L’apparire del bello. Nascita di un’idea
- Autore: Umberto Curi
- Genere: Filosofia e Sociologia
- Categoria: Saggistica
- Casa editrice: Bollati Boringhieri
- Anno di pubblicazione: 2013
Vallo a spiegare ai coatti del body building o alle forzate del botulino che la bellezza c’entra poco con la “forma” ma trattasi di concetto ben più esteso, immateriale, stratificato, intangibile, intorno al quale si sono arrovellati fior fior di pensatori, mica dei Fabrizio Corona qualunque.
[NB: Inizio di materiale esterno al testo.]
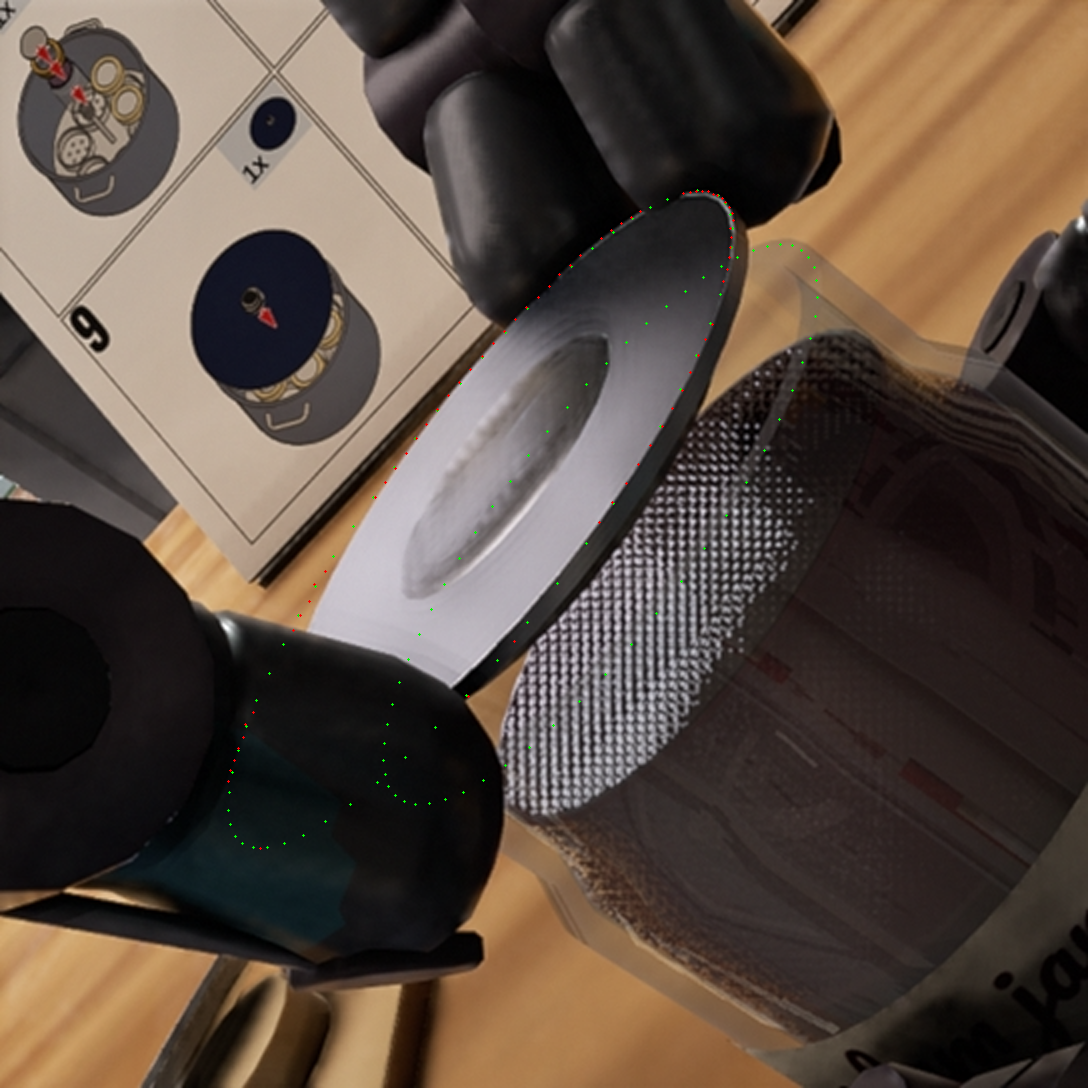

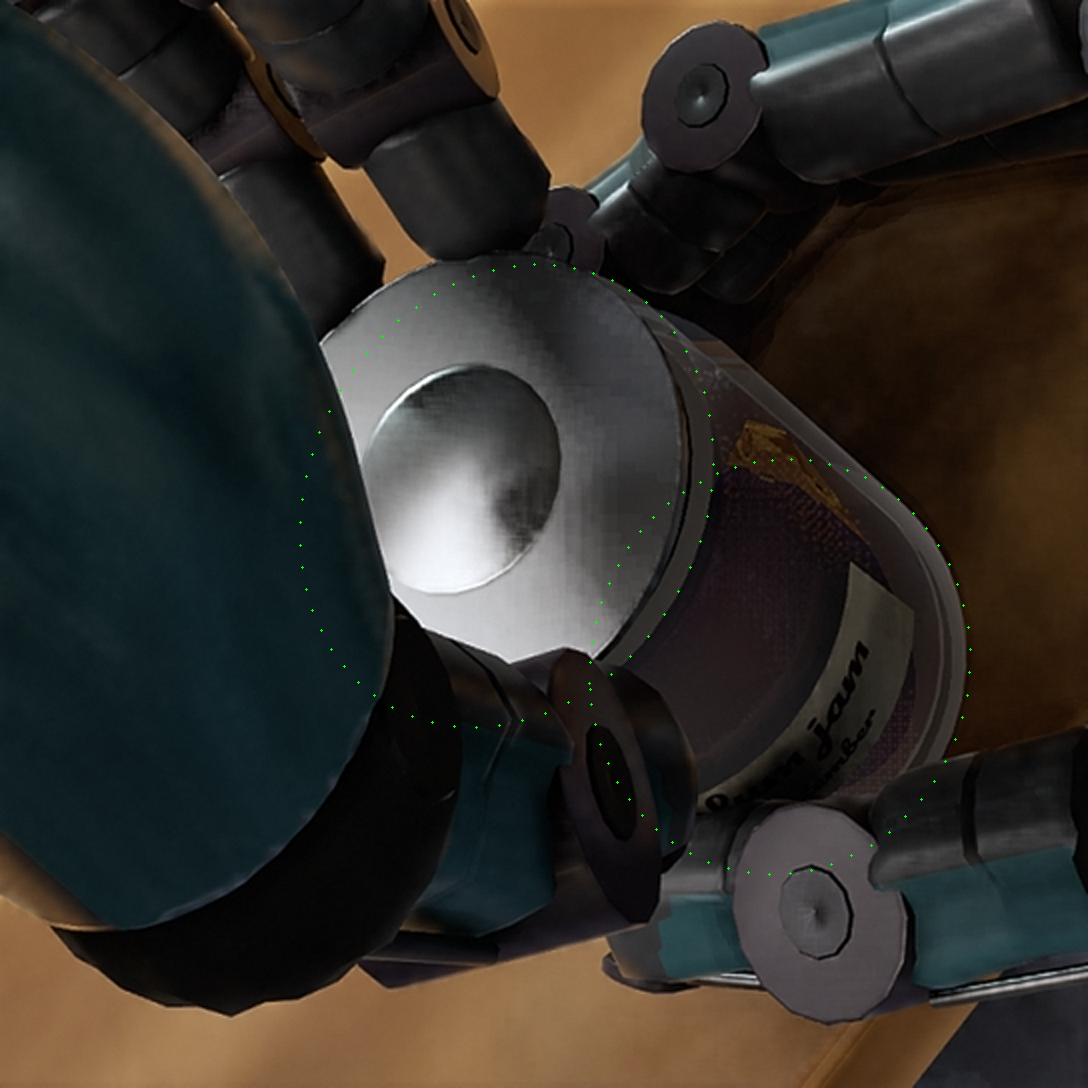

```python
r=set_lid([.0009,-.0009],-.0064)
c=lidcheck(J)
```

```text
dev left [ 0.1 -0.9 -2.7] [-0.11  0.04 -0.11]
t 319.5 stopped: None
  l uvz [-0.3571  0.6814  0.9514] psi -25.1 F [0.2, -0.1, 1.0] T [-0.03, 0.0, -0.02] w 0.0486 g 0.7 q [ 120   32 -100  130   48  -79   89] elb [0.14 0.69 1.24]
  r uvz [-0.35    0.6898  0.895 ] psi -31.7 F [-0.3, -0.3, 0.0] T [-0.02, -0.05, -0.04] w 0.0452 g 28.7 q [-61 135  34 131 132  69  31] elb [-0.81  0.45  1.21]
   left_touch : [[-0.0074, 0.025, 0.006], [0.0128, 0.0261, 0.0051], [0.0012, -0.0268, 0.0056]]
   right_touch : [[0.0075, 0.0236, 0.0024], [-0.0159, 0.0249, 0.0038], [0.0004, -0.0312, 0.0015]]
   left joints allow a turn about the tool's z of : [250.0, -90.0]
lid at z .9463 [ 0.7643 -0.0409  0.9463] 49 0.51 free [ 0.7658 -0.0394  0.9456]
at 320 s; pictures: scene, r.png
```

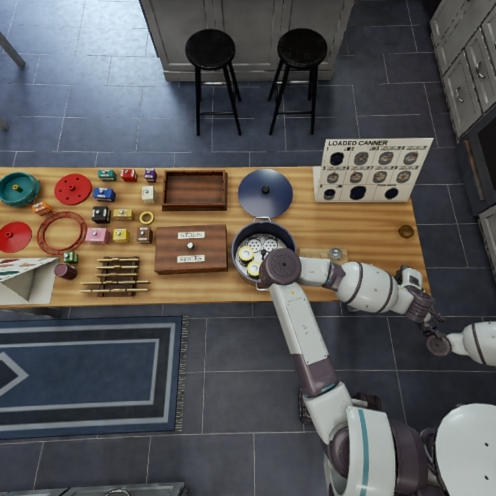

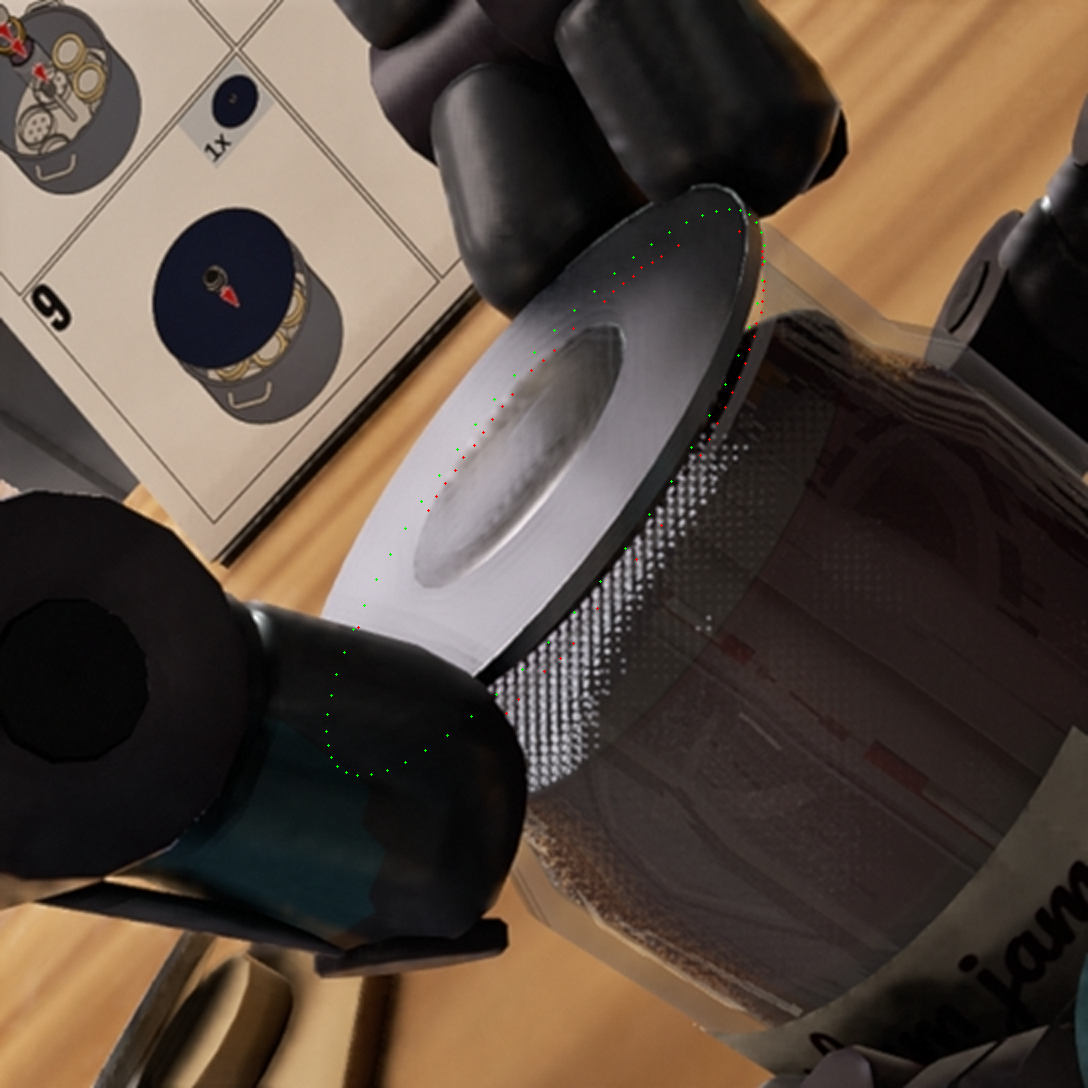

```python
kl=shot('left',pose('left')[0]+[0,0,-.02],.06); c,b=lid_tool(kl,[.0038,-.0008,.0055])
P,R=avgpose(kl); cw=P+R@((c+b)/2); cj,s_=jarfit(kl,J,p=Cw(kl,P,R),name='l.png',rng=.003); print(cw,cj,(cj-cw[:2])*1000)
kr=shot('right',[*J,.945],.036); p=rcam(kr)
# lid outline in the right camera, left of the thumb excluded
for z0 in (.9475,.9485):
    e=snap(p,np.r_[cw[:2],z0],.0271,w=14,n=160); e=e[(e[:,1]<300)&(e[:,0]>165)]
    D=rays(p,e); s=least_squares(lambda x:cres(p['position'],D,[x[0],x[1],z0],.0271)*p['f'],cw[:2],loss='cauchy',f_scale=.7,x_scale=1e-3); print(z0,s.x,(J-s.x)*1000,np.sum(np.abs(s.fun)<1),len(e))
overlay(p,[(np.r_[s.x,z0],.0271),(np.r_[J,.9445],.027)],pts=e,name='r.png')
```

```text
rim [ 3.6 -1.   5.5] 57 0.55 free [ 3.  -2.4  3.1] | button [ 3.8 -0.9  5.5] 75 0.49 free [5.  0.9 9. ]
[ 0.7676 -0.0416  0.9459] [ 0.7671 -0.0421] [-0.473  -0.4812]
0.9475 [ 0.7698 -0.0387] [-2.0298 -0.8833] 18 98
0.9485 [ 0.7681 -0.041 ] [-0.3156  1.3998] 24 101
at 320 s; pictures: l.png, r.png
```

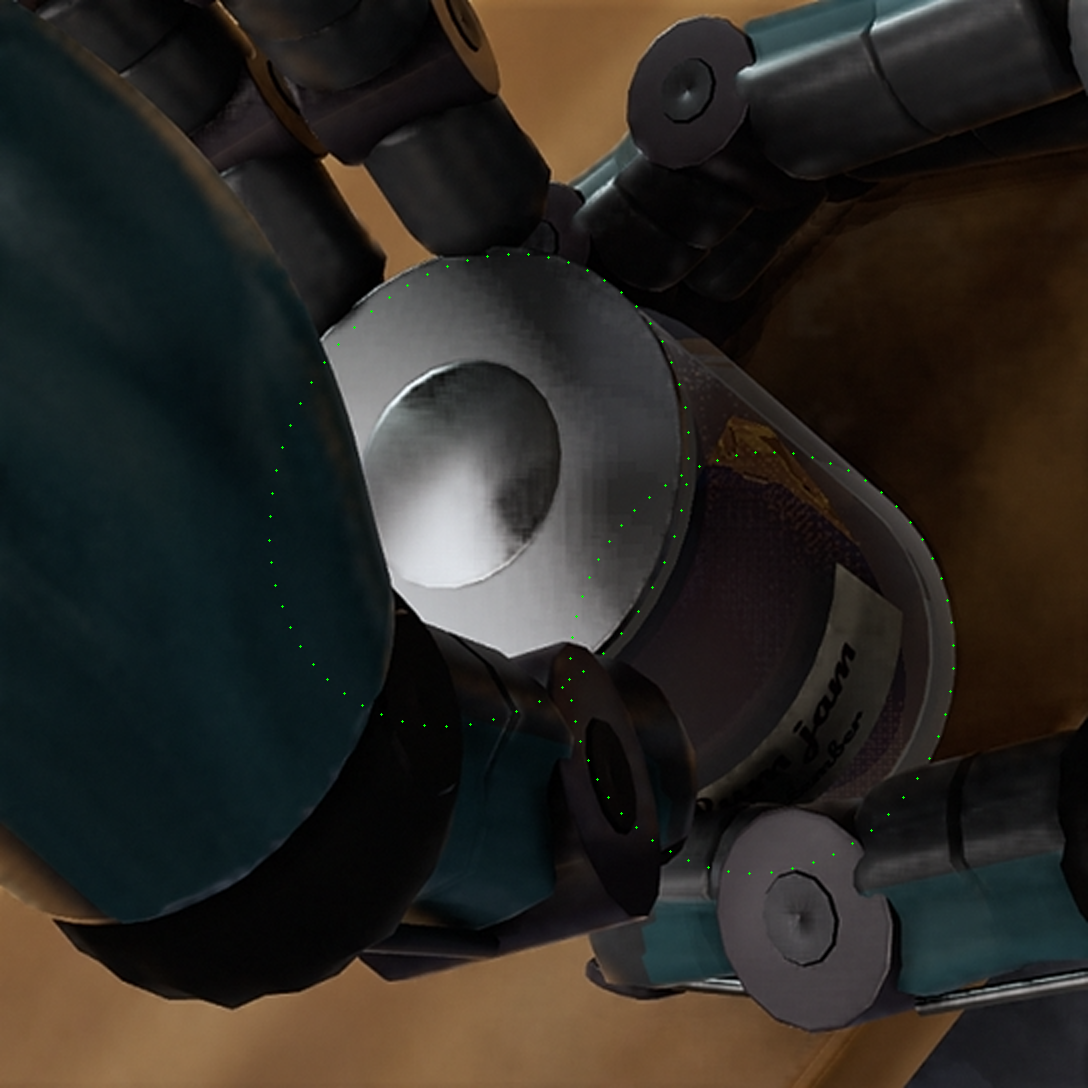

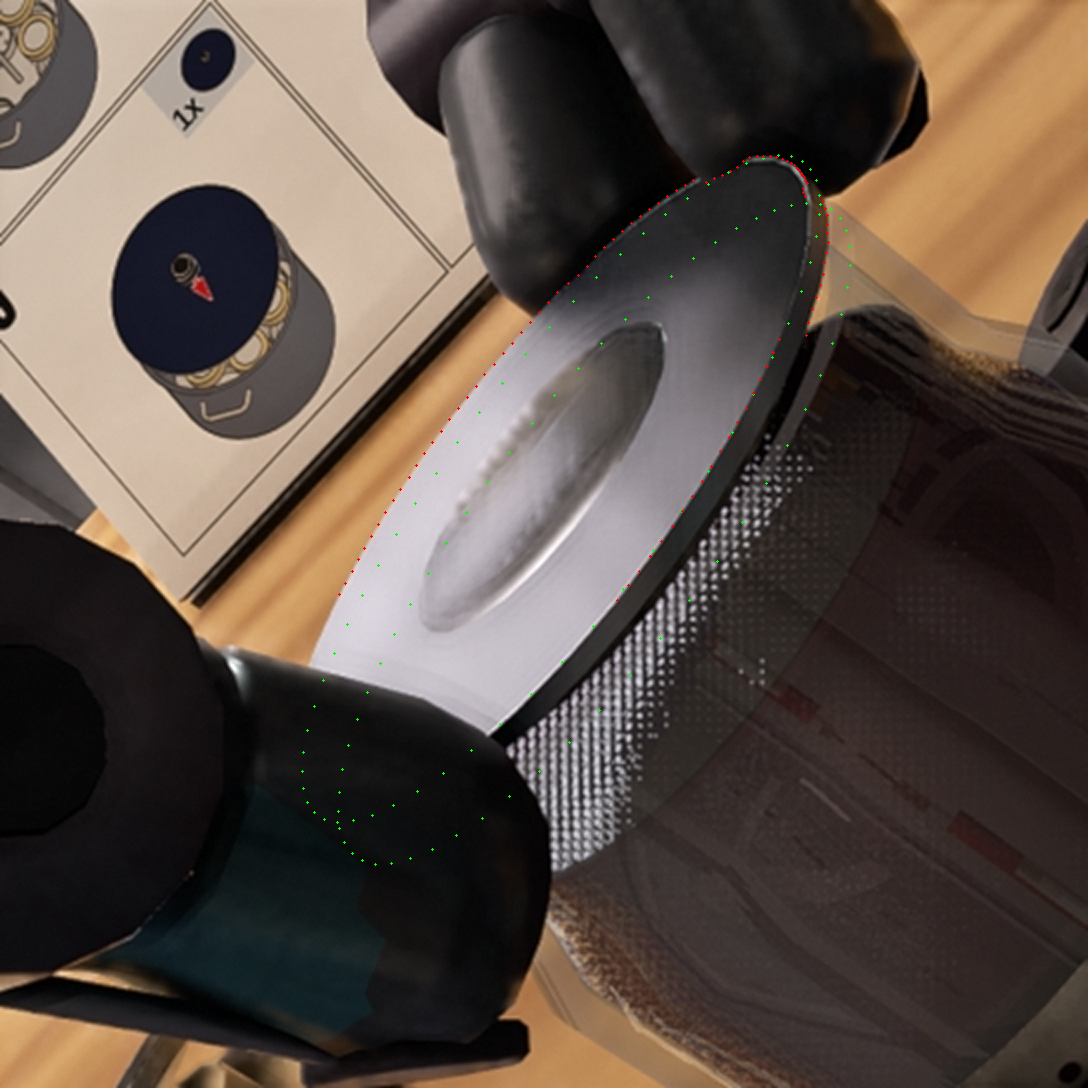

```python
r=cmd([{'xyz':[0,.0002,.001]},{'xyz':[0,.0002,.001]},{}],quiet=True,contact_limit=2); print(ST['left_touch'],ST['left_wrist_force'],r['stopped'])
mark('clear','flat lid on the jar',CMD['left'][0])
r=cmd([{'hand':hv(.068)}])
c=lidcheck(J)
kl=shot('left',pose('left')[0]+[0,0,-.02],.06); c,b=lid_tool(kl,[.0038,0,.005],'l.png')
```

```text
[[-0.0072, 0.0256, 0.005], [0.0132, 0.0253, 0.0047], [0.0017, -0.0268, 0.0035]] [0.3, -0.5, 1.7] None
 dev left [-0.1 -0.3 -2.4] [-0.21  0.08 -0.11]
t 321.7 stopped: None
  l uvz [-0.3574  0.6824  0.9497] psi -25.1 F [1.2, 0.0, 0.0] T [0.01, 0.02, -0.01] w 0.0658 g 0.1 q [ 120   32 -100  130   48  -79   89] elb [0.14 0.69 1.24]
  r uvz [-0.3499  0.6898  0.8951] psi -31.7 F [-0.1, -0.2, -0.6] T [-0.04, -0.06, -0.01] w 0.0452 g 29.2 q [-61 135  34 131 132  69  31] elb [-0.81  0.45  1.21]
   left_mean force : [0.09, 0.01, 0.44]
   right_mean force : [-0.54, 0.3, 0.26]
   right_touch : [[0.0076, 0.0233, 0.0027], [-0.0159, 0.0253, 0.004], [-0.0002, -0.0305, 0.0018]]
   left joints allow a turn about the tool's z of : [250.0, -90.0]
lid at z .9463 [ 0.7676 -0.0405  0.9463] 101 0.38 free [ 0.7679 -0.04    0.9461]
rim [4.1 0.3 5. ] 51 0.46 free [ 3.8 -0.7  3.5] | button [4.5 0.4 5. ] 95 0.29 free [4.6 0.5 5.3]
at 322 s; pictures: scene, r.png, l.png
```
Ecco qualche esempio riconducibile alla Grecia dei padri nobili della filosofia:
- per la poetessa Saffo bello è tutto ciò che appare come “integro” (e va beh, qui il richiamo alla fisicità ci potrebbe anche stare);
- per Omero è bello ciò che più è “audace”;
- per Erodoto, addirittura, morire prima della propria discendenza è bello o in alternativa ambire a una ‘bella morte’, soprattutto se acquisita in battaglia, combattendo per la Patria.
Con la nozione di bellezza occorre, dunque, andarci piano, intrinseca come sarebbe, ancora per qualcuno, al "Giusto" e al “Vero”, o come per gli idealisti Platone (prima) e Plotino (poi) coincidente con l’intellegibile. Siamo solo l’ombra della luce, possiamo tradurre ulteriormente, nel nostro piccolo, con Franco Battiato.
Fine dell’inciso, arrivo al sodo del libro che si intitola “L’apparire del bello. Nascita di un’idea” di Umberto Curi (per i Temi di Bollati Boringhieri, 2013) ed è un saggio di impianto e spessore accademici che fa le pulci (se mi si passa il termine non proprio oxfordiano) proprio al concetto di bello, dalle origini (il mondo classico greco-latino) fino agli angeli rilkiani, evocativo compendio di armonia in sé (“Perché nulla è il bello, se non l’emergenza/ del tremendo: forse possiamo reggerlo ancora,/ ed ammirarlo anche, perché indifferente/ non degna distruggerci./ Sono gli angeli tutti tremendi”). Una disamina filosofica che si dipana entro due poli dicotomici:
- il primo che identifica il bello con la pienezza, con la simmetria delle parti che costituiscono l’intero;
- il secondo che lo concepisce come “quella luce che si rivela nelle cose limitate e sensibili, ma che in esse non si esaurisce, e anzi che in se stessa richiede che quelle cose sensibili, quelle bellezze sensibili vengano trascese e superate” (pag. 95). E’ la manifestazione di “un’ambivalenza insuperabile (…) la rivelazione di uno scandalo (…) l’emergenza di una contraddizione, che tuttavia scalda il cuore e ci consola”.
Il lavoro di Umberto Curi (professore emerito di Storia della Filosofia all’Università di Padova) è denso, corposo, puntuale, ma privo di quegli sterili accademismi che spesso reificano la trattazione scientifica in mero esercizio di erudizione. Costa appena 11,50 euro e si presta a svariati punti di riflessioni necessari, data la nonchalance con la quale, spesso e volentieri, si abusa del concetto di bellezza e dei suoi derivati.